Балет Мариинского театра представил вечер одноактных балетов, состоящий из "Воскрешения" (Вагнер--Виноградов), "Гойя-Дивертисмента" (Глинка--Хосе Антонио) и Симфонии до мажор (Бизе--Баланчин). "Воскрешение" уже показывали в конце прошедшего сезона, о Симфонии до мажор Ъ много и подробно писал, "Гойя-Дивертисмент" был показан впервые.
В ситуации скандала, тихо тлеющего вокруг Мариинского балета, любую премьеру (коих, впрочем, раз-два и обчелся) оппозиционные стороны пытались использовать в своих целях. Испанец Хосе Антонио со своим "Гойя-Дивертисментом", естественно, попал в этот переплет. "Прогрессистам" Антонио был нужен как воплощенное доказательство того, что время может двигаться и в Мариинском театре. "Консерваторам" — как символ грядущего распада. Радетели нового жаждали успеха Антонио. Оппонентов устраивал провал. И они были на волосок от победы.
Хосе Антонио погубили две вещи. Первая — ставка на дурацкий сценарий, в котором герой-художник, естественно, мечется между герцогиней Альбой, Смертью, Войной, Живописью, что ни к чему хорошему привести не могло: Гойя путается под ногами собственного искусства, Глинка сопротивляется, режиссерские задания невнятны, премьеры с примадоннами нервничают. Идеология и эстетика советской кафедры хореографии 70-х годов в приложении к испанцу Антонио выглядят досадным недоразумением.
Вторая — собственно Мариинский балет: мало кто из хореографов в ХХ веке уютно чувствовал себя в этой "колыбели великой традиции" — "дом Петипа" упорно не желал становиться больше ничьим домом. Провинциальный испанский хореограф благодарно вдыхал воздух кулис, исправно посещал балетные представления, тщательно изучал танцевальные повадки и нравы "классических" премьеров и примадонн. В результате Рузиматов станцевал Рузиматова — первого танцовщика Мариинского театра и международную звезду, Лопаткина станцевала Лопаткину — первую балерину русского балета конца века, Вишнева, вероятно, станцевала бы Вишневу (но не стала, уберегая силы для дебютного марафона в "Спящей красавице").

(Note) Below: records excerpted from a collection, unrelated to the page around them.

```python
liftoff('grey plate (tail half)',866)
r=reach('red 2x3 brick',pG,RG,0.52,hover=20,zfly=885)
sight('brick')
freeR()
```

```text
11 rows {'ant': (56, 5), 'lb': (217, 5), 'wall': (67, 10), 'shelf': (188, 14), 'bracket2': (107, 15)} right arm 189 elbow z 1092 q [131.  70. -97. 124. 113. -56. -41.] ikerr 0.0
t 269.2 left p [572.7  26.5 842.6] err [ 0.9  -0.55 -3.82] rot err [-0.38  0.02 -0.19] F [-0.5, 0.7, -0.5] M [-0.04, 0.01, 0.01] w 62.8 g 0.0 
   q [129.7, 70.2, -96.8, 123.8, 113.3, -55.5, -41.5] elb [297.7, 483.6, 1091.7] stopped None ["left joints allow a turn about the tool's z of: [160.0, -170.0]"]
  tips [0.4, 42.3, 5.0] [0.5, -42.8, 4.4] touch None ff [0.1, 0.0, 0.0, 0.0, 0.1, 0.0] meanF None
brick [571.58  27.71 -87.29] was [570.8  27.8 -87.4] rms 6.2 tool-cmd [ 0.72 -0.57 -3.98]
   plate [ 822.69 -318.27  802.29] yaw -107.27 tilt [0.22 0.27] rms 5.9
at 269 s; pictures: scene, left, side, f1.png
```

Спасли Антонио также две вещи. Удачный сценический дизайн (что воспринимается со вздохом облегчения после отвратительной визуальной вакханалии, устроенной на этой сцене Аллой Коженковой в недавней оперной премьере "Обручения в монастыре") и старый добрый "дивертисмент" — то есть танцы. "Консерваторы" ехидничали в антракте по поводу корректировки названия балета, срочно произведенной после генеральной репетиции, — в название балета к почти безнадежному "Гойе" добавили спасительный "дивертисмент". Хотя ничего особо криминального здесь нет. Примерно так же поступил в свое время Ролан Пети, экстренно заменив за десять минут до поднятия премьерного занавеса музыкальную партитуру "Молодого человека и Смерти" — и ничего, балет получился вполне гениальным; об этой самой подмене Жан Кокто написал целый трактат, возведя случайность в ранг эстетического принципа и художественного приема.
Танцы Хосе Антонио все же поставил (есть и весьма удачные). А под занавес совершил еще и остроумный тур де форс, выйдя на сцену во главе финального тутти кордебалета (правда, контраст между танцующим испанским маэстро и расхлябанным, хоть и старательным, мариинским кордебалетом был разителен) — "муки творчества" были наконец забыты, остался танцевальный пафос и танцевальный экстаз.
А в первом отделении вечера нам вновь продемонстрировали последний опус нынешнего художественного руководителя и главного балетмейстера Мариинского театра Олега Виноградова "Воскрешение", в котором автор предлагает публике и труппе свои представления о том, что такое балет (часть петербургских балетных интеллектуалов сочла это радикальным прорывом): максимум "философии" и минимум балета, а завершала вечер баланчинская Симфония до мажор — работа гения, в которой кроме балета нет больше ничего. Хосе Антонио затесался где-то посредине. Не уверены, что это золотая середина, так же как не уверены, что полюс, занятый "Воскрешением", продуктивен. Ведь речь идет все-таки о Мариинском балете.